The Execution of László Baky & László Endre – Real Footage of Nazi Collaborators Executed

March 29, 1946.
In the courtyard of a prison in Budapest, two men stood before the gallows.
László Baky and László Endre.
They had once held power as state secretaries in Hungary’s Ministry of the Interior.
Now they were convicted war criminals, awaiting death for their role in the murder of hundreds of thousands of people.
When Nazi Germany occupied Hungary in March 1944, the Third Reich needed loyal local collaborators to carry out the Final Solution.

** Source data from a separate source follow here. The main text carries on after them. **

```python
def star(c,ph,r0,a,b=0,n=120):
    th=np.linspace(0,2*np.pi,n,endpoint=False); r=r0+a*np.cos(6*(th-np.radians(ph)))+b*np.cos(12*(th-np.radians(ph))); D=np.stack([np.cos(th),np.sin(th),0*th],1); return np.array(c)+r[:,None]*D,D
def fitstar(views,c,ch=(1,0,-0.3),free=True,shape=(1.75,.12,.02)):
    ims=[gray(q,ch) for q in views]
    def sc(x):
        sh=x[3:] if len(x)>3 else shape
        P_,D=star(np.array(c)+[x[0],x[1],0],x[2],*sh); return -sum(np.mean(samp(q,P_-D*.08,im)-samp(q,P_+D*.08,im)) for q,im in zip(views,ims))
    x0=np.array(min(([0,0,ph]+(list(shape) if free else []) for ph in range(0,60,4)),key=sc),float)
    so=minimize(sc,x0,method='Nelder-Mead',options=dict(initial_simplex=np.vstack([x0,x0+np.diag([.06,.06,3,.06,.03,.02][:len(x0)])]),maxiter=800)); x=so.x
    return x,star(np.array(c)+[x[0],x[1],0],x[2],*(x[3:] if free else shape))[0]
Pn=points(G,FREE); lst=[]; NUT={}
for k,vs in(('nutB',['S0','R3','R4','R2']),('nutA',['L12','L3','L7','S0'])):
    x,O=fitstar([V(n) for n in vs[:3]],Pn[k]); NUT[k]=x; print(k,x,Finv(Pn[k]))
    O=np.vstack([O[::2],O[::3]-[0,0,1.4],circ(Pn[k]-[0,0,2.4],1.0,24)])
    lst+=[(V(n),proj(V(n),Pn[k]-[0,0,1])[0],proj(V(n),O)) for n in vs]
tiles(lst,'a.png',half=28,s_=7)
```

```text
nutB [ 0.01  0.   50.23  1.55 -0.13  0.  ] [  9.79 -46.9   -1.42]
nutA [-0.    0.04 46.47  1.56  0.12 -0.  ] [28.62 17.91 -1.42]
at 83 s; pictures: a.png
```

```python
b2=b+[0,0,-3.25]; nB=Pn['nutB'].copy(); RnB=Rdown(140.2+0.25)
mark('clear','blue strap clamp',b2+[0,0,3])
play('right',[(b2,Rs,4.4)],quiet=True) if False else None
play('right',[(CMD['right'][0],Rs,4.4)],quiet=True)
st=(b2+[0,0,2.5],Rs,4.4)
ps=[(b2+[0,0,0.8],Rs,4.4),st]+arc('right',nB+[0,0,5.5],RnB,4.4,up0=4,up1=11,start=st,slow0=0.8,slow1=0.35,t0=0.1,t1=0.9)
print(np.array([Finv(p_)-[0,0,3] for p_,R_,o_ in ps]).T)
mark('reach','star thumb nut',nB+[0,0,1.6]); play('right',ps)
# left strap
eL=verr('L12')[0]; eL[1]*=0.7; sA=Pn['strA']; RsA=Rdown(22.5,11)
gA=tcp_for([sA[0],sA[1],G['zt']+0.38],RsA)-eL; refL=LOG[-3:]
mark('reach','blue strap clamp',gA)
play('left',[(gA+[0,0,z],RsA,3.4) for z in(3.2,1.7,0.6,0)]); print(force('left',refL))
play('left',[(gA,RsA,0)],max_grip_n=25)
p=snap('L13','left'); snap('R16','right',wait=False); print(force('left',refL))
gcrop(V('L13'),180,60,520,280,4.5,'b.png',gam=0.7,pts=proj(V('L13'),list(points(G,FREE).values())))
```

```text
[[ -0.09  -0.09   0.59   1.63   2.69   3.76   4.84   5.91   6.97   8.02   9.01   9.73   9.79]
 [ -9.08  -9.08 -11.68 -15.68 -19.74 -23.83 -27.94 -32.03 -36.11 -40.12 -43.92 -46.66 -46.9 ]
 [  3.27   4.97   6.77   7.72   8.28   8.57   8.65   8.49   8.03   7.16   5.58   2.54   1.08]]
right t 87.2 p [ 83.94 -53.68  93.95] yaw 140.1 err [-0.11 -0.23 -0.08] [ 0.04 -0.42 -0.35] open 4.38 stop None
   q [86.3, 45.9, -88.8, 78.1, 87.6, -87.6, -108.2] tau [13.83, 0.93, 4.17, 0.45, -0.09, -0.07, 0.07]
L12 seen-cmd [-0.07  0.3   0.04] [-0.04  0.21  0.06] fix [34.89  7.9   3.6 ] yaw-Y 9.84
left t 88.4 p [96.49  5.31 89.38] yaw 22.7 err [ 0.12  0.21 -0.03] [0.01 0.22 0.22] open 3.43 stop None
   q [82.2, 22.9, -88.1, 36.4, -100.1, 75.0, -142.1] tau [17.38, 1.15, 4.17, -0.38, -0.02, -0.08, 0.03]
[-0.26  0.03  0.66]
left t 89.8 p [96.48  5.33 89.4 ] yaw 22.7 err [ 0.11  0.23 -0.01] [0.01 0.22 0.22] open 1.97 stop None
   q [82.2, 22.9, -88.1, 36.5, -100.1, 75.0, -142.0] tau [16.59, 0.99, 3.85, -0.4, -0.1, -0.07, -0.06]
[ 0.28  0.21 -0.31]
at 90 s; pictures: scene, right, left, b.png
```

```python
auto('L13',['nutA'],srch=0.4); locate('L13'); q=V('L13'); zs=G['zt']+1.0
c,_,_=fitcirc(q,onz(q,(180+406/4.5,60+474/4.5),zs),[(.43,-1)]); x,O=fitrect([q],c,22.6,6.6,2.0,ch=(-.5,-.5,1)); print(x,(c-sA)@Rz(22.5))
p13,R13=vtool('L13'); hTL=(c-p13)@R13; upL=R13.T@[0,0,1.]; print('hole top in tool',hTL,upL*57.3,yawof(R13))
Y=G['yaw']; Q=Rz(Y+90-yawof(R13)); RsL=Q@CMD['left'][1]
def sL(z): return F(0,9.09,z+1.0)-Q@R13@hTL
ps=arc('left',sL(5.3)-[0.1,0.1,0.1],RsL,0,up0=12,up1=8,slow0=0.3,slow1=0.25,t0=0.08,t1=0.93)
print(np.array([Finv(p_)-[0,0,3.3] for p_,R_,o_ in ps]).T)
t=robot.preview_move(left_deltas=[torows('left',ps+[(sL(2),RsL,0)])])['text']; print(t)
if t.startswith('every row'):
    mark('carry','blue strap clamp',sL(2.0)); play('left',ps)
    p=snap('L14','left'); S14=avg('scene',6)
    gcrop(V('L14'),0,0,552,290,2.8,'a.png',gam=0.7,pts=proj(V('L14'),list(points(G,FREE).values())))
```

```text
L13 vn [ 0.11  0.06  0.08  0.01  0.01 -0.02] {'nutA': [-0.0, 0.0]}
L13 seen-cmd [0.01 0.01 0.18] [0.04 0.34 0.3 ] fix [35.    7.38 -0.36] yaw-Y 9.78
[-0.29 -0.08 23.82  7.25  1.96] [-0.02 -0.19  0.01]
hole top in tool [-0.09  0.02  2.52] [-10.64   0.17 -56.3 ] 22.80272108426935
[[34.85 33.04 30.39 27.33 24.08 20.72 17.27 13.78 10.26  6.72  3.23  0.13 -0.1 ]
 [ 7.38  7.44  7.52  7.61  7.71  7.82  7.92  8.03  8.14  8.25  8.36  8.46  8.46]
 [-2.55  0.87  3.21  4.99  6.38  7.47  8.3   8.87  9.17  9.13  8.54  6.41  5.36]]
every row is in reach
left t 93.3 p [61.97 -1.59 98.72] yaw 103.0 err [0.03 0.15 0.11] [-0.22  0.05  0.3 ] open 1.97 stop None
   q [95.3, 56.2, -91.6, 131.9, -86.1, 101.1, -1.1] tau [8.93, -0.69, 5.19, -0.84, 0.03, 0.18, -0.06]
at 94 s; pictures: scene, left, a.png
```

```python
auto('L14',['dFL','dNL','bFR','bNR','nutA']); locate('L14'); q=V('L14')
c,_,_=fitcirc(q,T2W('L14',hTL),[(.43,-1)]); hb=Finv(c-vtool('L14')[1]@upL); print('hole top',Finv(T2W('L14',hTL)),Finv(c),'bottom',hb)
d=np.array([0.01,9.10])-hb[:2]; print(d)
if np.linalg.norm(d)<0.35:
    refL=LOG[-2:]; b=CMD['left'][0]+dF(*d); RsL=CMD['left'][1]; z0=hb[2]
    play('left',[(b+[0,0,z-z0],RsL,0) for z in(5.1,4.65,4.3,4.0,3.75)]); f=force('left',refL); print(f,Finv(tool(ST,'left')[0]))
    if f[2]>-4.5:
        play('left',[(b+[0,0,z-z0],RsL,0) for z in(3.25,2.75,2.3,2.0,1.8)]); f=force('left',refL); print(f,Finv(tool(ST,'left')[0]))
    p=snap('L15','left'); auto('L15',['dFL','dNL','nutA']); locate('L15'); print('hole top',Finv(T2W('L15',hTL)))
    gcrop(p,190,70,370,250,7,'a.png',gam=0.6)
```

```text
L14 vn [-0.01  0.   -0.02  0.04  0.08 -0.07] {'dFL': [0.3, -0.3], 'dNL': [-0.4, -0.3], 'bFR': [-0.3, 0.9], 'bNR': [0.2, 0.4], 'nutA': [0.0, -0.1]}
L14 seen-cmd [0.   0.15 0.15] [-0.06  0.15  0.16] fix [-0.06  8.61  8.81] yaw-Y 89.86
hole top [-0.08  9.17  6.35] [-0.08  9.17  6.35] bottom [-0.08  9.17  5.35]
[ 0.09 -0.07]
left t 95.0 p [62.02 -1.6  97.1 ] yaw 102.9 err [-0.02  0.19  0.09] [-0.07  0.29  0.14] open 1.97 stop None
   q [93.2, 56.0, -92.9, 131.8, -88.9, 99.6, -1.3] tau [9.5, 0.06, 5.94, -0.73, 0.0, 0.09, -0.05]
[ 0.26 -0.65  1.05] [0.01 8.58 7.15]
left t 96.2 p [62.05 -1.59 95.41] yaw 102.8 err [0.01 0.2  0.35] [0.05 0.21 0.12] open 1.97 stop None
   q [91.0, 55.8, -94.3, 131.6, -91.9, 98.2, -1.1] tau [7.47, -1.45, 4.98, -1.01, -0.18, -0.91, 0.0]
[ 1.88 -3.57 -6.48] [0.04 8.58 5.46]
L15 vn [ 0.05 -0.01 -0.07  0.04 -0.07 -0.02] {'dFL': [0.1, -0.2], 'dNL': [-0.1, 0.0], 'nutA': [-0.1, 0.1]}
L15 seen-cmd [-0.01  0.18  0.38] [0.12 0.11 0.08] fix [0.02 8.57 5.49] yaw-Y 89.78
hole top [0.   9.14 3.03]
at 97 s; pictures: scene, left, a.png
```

Baky and Endre did not hesitate.
They were not soldiers.
They did not fight on the front lines.
They were bureaucrats—men of paperwork, orders, and logistics.
And with those tools, they helped exterminate nearly half a million Hungarian Jews.
Baky exercised full control over the national gendarmerie.
He issued the orders to isolate, arrest, and deport Jews into ghettos.
Endre, working closely with Adolf Eichmann, organized the train transports, coordinated schedules, and ensured that nothing caused delays.
Their objective was terrifying in its simplicity:
to clear Hungary of Jews as quickly as possible.
Between May and July 1944, more than 437,000 Jews were deported from Hungary.
Most were sent to Auschwitz-Birkenau, where gas chambers awaited them.
Entire towns were emptied within days.
The elderly, children, pregnant women—no one was spared.
International pressure temporarily halted the deportations.
But in October, when the Arrow Cross Party seized power, Baky and Endre returned to action.
They resumed roundups.
Ordered new arrests.
And continued collaborating with Nazi forces even as the war was clearly being lost.
They worked until the very end.
After the war, both men fled.
But their roles were too visible, too infamous.
They were captured, returned to Budapest, and brought before a public tribunal in early 1946.
Eyewitness testimony.
Official documents.
Even railway records.
All of it sealed their fate.
At trial, neither man accepted responsibility.
They spoke of “loyalty to Hungary.”
They described their actions as “national defense.”
But their signatures were on the orders.
Their names were inseparable from mass death.
The court delivered the only possible verdict.
On the morning of their execution, they refused to speak final words.
They faced the nooses in silence.
Two men who had once wielded immense power—
brought down not by armies,
but by justice.
As the trapdoors fell,
so did the men who had turned railways into instruments of murder.
Today, the names Baky and Endre are not widely known.
But to historians, to survivors,
and to justice itself,
they represent a chilling truth:
Genocide is not carried out by bullets alone,
but by signatures, schedules, and men who choose to serve evil.